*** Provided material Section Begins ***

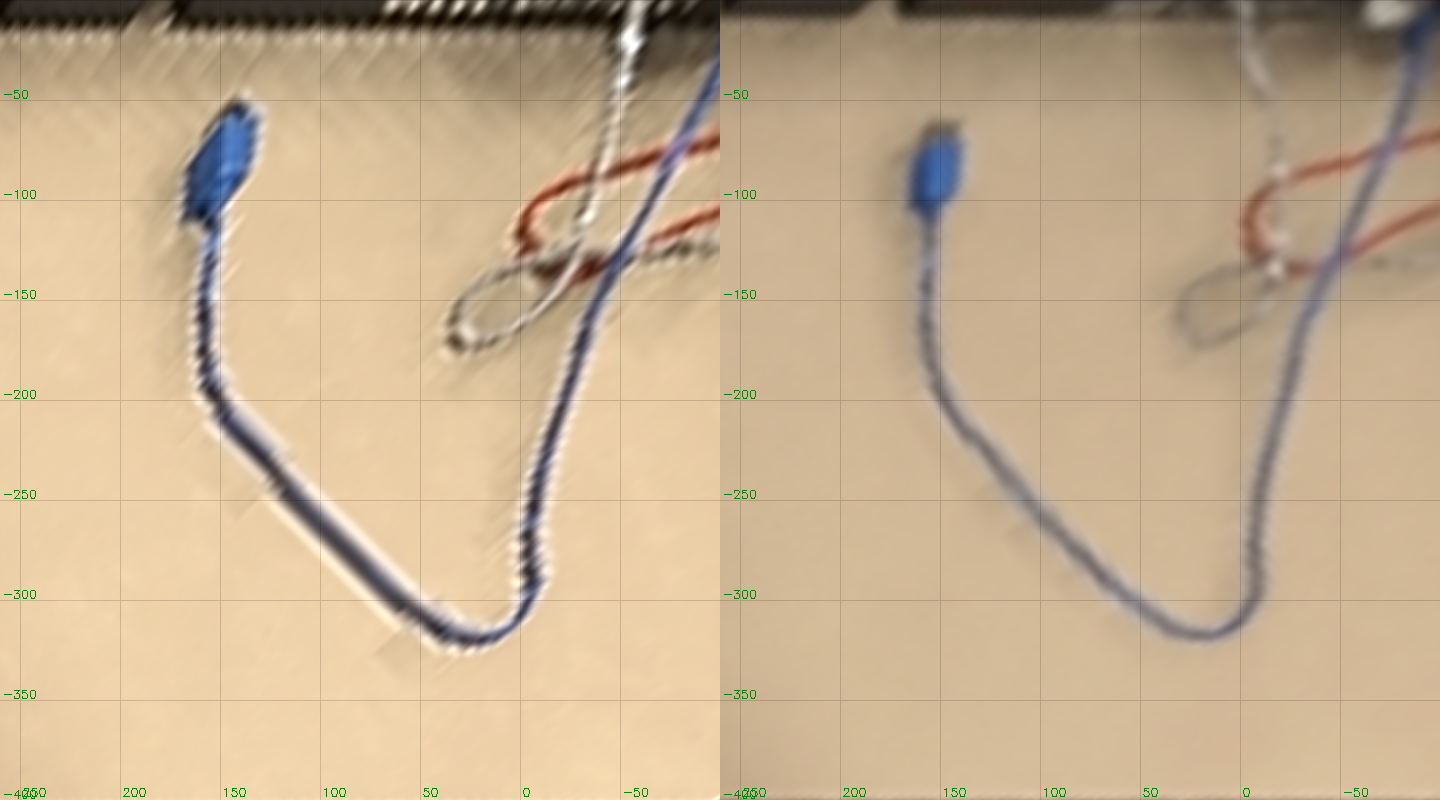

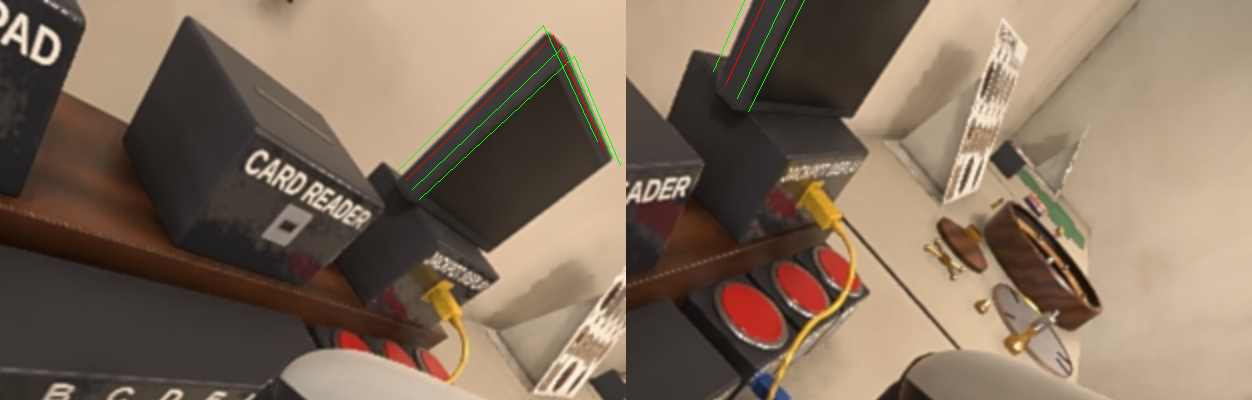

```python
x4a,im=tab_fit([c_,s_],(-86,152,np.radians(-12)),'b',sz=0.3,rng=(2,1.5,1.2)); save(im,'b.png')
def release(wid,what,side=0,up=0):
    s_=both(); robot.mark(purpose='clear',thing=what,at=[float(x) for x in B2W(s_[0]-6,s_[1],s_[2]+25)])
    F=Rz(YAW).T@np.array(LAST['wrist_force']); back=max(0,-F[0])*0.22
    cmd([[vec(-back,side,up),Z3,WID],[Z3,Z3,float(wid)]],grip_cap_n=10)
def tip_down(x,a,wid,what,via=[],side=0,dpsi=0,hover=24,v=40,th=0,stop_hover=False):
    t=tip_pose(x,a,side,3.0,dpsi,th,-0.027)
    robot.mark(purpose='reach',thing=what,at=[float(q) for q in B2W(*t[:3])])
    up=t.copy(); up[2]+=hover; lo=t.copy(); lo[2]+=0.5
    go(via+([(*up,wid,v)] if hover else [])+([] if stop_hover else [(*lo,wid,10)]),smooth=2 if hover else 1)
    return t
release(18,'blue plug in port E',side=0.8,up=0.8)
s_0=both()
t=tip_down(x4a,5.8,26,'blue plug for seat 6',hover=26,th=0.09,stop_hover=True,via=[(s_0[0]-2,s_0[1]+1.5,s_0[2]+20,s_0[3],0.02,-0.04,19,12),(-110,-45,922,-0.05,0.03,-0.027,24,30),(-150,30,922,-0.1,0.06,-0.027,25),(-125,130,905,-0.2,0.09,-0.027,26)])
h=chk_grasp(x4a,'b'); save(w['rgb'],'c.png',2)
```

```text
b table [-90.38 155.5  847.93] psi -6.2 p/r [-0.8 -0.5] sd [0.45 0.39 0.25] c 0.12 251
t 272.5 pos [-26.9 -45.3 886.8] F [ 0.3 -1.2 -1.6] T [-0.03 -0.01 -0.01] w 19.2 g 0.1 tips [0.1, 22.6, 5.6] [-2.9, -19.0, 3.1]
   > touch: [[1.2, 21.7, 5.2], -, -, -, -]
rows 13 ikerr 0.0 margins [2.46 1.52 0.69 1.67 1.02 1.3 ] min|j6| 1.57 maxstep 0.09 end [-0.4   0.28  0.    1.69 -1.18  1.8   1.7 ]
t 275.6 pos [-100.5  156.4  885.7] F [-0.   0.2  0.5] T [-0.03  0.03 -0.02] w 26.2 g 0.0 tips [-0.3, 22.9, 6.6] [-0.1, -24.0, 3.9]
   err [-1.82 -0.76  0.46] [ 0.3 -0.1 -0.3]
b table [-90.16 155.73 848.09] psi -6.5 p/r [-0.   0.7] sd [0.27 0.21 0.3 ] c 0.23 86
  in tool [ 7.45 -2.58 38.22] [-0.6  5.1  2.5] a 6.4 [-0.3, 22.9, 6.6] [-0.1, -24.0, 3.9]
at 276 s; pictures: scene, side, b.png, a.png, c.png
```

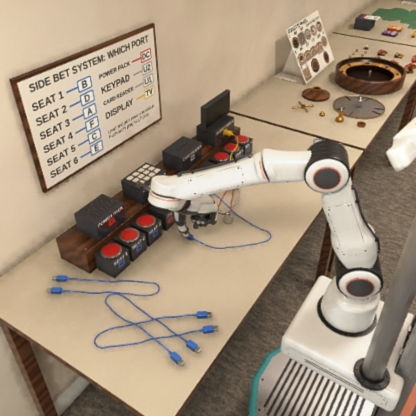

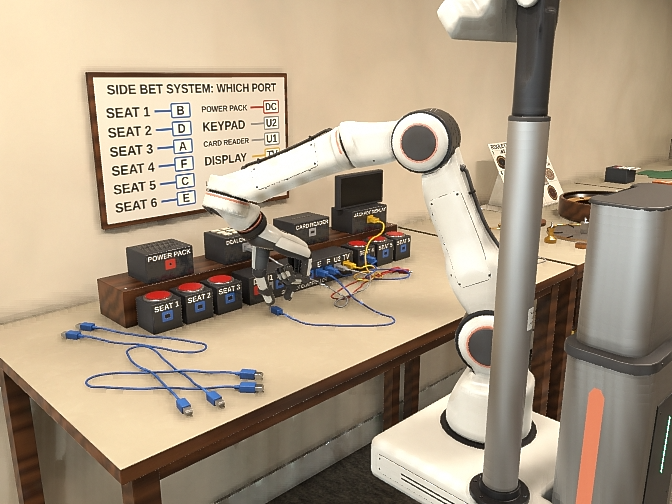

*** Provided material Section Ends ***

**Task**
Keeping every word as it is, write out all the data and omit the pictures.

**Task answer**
```python
x4a,im=tab_fit([c_,s_],(-86,152,np.radians(-12)),'b',sz=0.3,rng=(2,1.5,1.2)); save(im,'b.png')
def release(wid,what,side=0,up=0):
    s_=both(); robot.mark(purpose='clear',thing=what,at=[float(x) for x in B2W(s_[0]-6,s_[1],s_[2]+25)])
    F=Rz(YAW).T@np.array(LAST['wrist_force']); back=max(0,-F[0])*0.22
    cmd([[vec(-back,side,up),Z3,WID],[Z3,Z3,float(wid)]],grip_cap_n=10)
def tip_down(x,a,wid,what,via=[],side=0,dpsi=0,hover=24,v=40,th=0,stop_hover=False):
    t=tip_pose(x,a,side,3.0,dpsi,th,-0.027)
    robot.mark(purpose='reach',thing=what,at=[float(q) for q in B2W(*t[:3])])
    up=t.copy(); up[2]+=hover; lo=t.copy(); lo[2]+=0.5
    go(via+([(*up,wid,v)] if hover else [])+([] if stop_hover else [(*lo,wid,10)]),smooth=2 if hover else 1)
    return t
release(18,'blue plug in port E',side=0.8,up=0.8)
s_0=both()
t=tip_down(x4a,5.8,26,'blue plug for seat 6',hover=26,th=0.09,stop_hover=True,via=[(s_0[0]-2,s_0[1]+1.5,s_0[2]+20,s_0[3],0.02,-0.04,19,12),(-110,-45,922,-0.05,0.03,-0.027,24,30),(-150,30,922,-0.1,0.06,-0.027,25),(-125,130,905,-0.2,0.09,-0.027,26)])
h=chk_grasp(x4a,'b'); save(w['rgb'],'c.png',2)
```

```text
b table [-90.38 155.5  847.93] psi -6.2 p/r [-0.8 -0.5] sd [0.45 0.39 0.25] c 0.12 251
t 272.5 pos [-26.9 -45.3 886.8] F [ 0.3 -1.2 -1.6] T [-0.03 -0.01 -0.01] w 19.2 g 0.1 tips [0.1, 22.6, 5.6] [-2.9, -19.0, 3.1]
   > touch: [[1.2, 21.7, 5.2], -, -, -, -]
rows 13 ikerr 0.0 margins [2.46 1.52 0.69 1.67 1.02 1.3 ] min|j6| 1.57 maxstep 0.09 end [-0.4   0.28  0.    1.69 -1.18  1.8   1.7 ]
t 275.6 pos [-100.5  156.4  885.7] F [-0.   0.2  0.5] T [-0.03  0.03 -0.02] w 26.2 g 0.0 tips [-0.3, 22.9, 6.6] [-0.1, -24.0, 3.9]
   err [-1.82 -0.76  0.46] [ 0.3 -0.1 -0.3]
b table [-90.16 155.73 848.09] psi -6.5 p/r [-0.   0.7] sd [0.27 0.21 0.3 ] c 0.23 86
  in tool [ 7.45 -2.58 38.22] [-0.6  5.1  2.5] a 6.4 [-0.3, 22.9, 6.6] [-0.1, -24.0, 3.9]
at 276 s; pictures: scene, side, b.png, a.png, c.png
```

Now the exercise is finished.